Штурмбаннфюрер лгал. Ни завтра, ни послезавтра я не получила всего необходимого. У меня почти не было лекарств, недоставало перевязочного материала, анестезирующих средств, квалифицированного подручного, надлежащих санитарных условий. Не хватало даже постельного белья!
Но и работы было не так много. Я рассчитывала на большое количество пациентов с побоями, но нет – те, кого избивали, не получали врачебной помощи. Они не заслужили ее. Они медленно умирали в подземных казематах. Правда, пациенты с огнестрельными ранениями у меня были. Не те, кого уводили расстреливать на холм Мон-Валерьен – те не возвращались назад. А вот жертвы бурного темперамента капитана Рикенбаха попадали ко мне нередко, и среди них были даже немецкие солдаты. Без меры употребив французского красного вина за обедом и запив для верности рюмочкой-другой излюбленного кальвадоса, Рикенбах впадал в боевой экстаз берсерка и принимался рыскать по лагерю с неизменным револьвером в руках. В лагере его звали капитан Пиф-паф. Часовые побаивались его инспекторских рейдов, потому что кроме отборной ругани они сопровождались непрерывной стрельбой. Счастье еще, что пьяному Рикенбаху меткость была не свойственна. Зато он применял утонченную психологическую пытку – хватал подвернувшегося под руку заключенного, оглашал приговор и приказывал вывести его с завязанными за спиной руками к стене форта. Прибывший взвод брал приговоренного на прицел и ждал команды «огонь», но Рикенбах только похохатывал, проходя вдоль строя. Через несколько минут мучительного ужаса заключенному объявляли о милости капитана и уводили в лагерь. Эти «помилованные», на мой взгляд, должны были сойти с ума, но, видимо, я недооценивала пластичность человеческой психики. Никто из них не попал ко мне, так что штурмбаннфюрер оказался прав – работы по специальности у меня не было.

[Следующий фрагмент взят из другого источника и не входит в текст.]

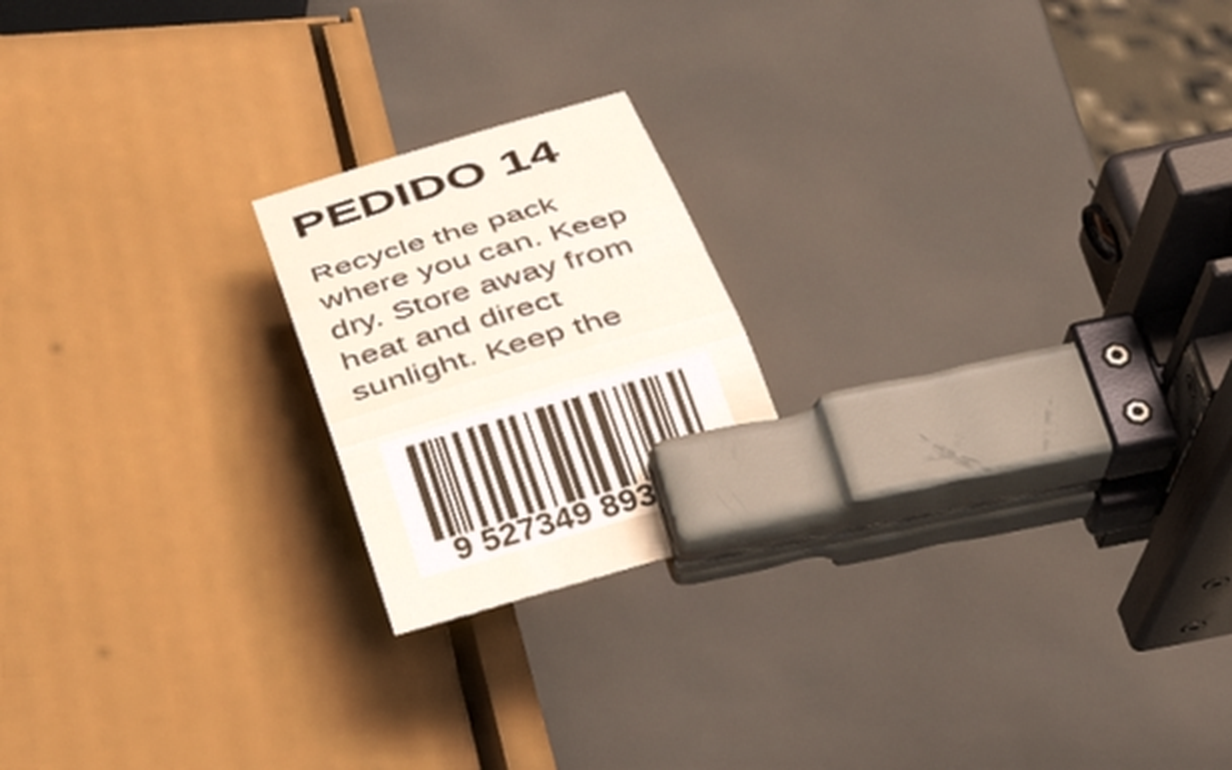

И хронические болезни в лагере обострялись редко – видимо, организм мобилизовал все силы, чтобы выжить. Но понос свирепствовал. Плохая вода, дурно приготовленная пища, невыносимая грязь в уборных, начинающаяся жара, мухи, – все это способствовало болезни. Лагерное начальство пуще всего боялось эпидемии дизентерии и тифа, боялось так, что вполне способно было расстреливать больных. А лекарств все так же не хватало, приходилось выкручиваться. Я толкла в ступке древесные угли. На территории лагеря росли дубы – я обдирала и заваривала дубовую кору. Делила на две, на три части один порошок танальбина, разводила кристаллики марганцевой кислоты. Но и когда узники благодарили меня, уходя из лазарета, я не чувствовала удовлетворения. Я лечила людей, приговоренных к смерти. Может ли быть что-то более бессмысленное?